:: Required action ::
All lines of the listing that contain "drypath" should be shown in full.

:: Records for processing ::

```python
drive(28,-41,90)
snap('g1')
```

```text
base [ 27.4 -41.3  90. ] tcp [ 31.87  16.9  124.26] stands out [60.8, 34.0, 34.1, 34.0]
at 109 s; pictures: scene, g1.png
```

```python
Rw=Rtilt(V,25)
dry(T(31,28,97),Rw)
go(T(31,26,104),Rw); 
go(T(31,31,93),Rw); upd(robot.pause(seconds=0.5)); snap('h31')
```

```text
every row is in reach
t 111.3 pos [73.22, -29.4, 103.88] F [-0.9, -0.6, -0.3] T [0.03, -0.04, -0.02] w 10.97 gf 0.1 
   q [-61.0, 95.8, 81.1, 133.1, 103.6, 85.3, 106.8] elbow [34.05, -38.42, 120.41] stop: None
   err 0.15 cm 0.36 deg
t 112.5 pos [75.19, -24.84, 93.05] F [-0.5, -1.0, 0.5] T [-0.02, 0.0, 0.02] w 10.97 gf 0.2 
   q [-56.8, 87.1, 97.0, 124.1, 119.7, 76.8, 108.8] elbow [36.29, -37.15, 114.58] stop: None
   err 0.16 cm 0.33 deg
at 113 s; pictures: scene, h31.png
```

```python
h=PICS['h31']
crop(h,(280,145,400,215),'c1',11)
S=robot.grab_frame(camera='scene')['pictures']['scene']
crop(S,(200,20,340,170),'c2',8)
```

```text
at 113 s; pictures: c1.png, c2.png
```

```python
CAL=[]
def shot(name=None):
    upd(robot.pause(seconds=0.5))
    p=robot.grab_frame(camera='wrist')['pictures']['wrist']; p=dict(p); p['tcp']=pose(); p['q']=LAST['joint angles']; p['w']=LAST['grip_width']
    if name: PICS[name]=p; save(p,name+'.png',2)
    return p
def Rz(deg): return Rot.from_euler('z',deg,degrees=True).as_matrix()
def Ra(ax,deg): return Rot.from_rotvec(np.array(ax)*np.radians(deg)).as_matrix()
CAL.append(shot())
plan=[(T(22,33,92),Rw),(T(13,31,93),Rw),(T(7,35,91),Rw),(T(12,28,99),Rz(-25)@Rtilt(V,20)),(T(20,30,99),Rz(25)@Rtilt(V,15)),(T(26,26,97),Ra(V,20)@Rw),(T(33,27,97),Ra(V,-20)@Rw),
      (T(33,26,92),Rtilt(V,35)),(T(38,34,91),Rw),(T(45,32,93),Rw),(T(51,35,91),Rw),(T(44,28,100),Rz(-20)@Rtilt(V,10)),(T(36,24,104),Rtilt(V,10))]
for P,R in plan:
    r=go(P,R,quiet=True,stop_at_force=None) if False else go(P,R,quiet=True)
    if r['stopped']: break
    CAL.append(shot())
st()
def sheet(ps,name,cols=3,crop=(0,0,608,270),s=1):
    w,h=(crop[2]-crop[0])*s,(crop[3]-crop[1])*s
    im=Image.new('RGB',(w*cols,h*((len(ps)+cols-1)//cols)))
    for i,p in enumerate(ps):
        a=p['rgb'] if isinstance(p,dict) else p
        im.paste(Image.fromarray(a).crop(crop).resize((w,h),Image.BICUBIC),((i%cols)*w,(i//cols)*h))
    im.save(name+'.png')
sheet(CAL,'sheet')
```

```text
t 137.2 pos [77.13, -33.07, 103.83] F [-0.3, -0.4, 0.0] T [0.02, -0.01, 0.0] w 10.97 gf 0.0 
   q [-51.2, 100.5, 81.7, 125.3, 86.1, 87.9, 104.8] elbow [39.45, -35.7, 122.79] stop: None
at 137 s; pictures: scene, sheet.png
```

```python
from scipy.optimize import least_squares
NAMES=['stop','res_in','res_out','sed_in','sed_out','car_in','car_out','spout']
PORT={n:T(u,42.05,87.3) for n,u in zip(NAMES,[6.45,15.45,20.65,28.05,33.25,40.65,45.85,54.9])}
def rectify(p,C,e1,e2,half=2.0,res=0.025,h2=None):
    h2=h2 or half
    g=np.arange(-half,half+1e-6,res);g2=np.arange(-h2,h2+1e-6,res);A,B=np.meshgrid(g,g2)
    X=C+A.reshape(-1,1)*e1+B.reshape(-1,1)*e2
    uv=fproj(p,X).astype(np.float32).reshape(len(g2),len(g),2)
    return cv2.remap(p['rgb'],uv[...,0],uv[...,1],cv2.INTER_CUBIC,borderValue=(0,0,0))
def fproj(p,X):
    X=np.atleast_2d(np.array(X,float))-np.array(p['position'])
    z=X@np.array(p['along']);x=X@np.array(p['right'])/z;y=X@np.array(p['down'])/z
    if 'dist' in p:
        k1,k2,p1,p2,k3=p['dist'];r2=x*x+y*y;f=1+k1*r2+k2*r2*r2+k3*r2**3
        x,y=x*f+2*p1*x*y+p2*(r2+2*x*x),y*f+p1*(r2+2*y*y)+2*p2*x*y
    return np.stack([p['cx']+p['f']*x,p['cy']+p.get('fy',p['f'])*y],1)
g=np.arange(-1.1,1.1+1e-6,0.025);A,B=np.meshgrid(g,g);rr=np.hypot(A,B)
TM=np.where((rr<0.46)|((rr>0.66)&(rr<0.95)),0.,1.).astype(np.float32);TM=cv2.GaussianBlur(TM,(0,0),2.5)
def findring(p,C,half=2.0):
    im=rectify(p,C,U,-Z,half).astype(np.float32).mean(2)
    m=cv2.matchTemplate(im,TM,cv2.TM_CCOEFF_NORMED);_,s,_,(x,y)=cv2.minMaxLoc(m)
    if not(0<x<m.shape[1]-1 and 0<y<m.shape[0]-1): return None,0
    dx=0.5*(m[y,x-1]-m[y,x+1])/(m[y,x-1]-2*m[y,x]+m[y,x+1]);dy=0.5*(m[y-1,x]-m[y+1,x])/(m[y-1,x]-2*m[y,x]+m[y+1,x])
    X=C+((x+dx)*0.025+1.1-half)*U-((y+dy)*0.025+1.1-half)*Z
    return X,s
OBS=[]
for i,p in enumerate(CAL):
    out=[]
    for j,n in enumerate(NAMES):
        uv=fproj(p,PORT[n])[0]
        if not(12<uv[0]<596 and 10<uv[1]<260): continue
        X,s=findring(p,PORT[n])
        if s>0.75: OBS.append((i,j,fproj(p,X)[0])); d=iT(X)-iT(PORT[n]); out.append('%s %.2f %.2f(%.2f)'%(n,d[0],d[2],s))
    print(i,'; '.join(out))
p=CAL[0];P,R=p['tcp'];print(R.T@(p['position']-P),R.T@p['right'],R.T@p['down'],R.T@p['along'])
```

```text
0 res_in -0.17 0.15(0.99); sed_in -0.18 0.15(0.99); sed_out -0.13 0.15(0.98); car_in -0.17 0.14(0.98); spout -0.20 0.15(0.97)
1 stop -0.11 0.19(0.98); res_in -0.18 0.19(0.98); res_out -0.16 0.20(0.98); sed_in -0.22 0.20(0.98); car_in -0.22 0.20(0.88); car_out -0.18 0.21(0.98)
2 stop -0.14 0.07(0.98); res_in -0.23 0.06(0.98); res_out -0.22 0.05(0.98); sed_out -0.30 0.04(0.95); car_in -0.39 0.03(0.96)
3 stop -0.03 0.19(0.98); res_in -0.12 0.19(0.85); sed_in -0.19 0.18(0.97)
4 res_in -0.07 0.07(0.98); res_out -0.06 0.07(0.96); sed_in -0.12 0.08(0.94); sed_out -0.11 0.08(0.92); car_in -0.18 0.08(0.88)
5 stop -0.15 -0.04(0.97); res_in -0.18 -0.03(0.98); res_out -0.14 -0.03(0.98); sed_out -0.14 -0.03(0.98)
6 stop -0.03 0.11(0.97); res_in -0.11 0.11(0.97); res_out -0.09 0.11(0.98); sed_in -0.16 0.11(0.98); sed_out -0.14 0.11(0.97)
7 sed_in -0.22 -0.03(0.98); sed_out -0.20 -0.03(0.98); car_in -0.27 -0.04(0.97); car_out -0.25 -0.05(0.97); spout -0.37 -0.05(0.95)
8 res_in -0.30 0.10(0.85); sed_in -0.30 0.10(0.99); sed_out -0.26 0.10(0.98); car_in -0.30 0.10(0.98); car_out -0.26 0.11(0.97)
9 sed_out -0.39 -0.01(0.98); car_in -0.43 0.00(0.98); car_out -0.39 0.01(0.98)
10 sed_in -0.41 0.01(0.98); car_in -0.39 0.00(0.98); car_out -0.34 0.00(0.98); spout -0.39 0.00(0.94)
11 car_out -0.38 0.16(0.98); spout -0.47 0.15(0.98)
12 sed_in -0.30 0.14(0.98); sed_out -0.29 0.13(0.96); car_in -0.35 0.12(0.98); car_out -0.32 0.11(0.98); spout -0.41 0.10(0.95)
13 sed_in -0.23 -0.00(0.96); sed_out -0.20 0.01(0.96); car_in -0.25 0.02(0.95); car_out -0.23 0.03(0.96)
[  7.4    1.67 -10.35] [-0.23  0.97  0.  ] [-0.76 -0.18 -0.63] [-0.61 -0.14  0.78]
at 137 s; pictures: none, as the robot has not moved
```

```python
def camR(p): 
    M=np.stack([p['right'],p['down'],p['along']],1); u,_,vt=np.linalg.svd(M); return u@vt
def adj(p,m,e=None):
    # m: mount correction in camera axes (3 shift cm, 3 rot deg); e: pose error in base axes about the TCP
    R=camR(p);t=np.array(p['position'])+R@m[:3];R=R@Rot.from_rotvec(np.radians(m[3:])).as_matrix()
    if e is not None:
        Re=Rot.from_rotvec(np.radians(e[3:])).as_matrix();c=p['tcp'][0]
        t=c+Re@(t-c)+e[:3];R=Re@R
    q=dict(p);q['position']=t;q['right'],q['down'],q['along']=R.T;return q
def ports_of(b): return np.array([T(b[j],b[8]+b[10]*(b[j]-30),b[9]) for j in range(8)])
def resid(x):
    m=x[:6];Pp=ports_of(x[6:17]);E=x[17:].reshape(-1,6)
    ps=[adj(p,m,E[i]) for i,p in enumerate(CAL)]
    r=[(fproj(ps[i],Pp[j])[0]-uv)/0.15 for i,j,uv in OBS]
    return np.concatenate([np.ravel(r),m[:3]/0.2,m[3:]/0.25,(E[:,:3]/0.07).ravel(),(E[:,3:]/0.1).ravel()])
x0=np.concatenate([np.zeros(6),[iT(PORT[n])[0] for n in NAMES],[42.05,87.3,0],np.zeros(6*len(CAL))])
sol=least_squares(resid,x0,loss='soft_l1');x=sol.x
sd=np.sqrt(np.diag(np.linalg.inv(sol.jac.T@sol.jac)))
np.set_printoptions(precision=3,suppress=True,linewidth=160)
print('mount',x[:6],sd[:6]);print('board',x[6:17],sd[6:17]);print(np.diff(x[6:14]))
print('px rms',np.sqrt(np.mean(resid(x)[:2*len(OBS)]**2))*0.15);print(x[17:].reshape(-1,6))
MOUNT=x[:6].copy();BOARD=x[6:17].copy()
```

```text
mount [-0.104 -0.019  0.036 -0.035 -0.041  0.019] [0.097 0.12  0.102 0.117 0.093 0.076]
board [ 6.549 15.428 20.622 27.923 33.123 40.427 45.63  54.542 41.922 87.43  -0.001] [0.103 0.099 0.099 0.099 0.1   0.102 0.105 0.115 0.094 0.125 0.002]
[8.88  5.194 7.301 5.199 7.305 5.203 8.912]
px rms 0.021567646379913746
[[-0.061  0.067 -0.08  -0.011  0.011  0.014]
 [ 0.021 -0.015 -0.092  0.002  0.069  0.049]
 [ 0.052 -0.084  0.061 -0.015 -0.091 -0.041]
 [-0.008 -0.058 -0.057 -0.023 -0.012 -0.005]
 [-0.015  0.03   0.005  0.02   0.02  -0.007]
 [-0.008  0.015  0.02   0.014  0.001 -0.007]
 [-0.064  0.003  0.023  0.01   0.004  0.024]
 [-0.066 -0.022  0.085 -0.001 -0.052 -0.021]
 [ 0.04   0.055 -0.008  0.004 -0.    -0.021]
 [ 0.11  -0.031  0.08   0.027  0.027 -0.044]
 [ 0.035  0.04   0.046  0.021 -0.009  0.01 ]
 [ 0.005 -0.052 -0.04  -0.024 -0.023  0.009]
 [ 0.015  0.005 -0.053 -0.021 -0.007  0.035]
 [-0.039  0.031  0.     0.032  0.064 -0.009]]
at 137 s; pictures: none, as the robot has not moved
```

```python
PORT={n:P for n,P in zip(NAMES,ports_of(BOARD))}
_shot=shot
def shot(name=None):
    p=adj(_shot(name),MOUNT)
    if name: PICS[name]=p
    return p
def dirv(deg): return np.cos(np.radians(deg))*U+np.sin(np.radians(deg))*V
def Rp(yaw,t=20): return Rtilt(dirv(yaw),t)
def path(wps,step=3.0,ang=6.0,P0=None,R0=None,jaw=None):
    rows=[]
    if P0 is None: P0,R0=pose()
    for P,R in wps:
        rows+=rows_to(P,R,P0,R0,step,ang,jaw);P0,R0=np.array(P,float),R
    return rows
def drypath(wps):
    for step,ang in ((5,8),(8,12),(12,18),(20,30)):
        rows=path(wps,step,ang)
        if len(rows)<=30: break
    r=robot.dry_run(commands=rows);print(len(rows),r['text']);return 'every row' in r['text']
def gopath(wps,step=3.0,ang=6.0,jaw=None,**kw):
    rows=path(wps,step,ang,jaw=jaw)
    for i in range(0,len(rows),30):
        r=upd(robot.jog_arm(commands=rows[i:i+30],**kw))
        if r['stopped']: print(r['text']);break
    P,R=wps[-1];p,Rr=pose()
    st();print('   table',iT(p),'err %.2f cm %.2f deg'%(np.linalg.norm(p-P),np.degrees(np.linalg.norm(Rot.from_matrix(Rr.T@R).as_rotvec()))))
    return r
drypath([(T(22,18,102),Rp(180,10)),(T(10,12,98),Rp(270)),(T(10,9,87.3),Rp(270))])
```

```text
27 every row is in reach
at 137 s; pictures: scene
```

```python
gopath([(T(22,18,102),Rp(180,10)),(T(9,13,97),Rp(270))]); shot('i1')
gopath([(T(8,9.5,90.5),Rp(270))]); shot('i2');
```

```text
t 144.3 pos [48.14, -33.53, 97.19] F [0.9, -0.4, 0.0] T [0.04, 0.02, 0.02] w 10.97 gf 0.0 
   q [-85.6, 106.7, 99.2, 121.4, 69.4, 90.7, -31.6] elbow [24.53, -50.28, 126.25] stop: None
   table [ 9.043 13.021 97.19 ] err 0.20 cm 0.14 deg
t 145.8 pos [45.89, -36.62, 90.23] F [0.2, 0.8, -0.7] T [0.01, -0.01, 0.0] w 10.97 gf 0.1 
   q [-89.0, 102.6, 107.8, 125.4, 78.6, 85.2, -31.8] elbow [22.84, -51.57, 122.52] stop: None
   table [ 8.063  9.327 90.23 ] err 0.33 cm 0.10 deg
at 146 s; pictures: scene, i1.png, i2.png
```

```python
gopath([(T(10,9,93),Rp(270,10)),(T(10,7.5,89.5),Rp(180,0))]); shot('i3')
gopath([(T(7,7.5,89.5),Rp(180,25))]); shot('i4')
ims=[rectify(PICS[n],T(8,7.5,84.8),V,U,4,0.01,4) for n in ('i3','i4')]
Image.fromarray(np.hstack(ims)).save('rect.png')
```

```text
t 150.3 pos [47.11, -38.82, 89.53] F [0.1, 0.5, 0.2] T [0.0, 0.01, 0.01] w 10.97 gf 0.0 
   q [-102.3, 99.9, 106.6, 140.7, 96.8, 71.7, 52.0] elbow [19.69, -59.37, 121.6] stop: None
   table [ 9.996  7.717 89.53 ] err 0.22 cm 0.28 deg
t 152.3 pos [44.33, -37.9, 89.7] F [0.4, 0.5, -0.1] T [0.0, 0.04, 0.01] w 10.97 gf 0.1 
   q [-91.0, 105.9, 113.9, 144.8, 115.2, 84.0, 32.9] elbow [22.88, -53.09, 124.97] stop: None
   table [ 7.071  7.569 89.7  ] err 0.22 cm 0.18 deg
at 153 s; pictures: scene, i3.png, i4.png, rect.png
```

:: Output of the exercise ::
def drypath(wps):
drypath([(T(22,18,102),Rp(180,10)),(T(10,12,98),Rp(270)),(T(10,9,87.3),Rp(270))])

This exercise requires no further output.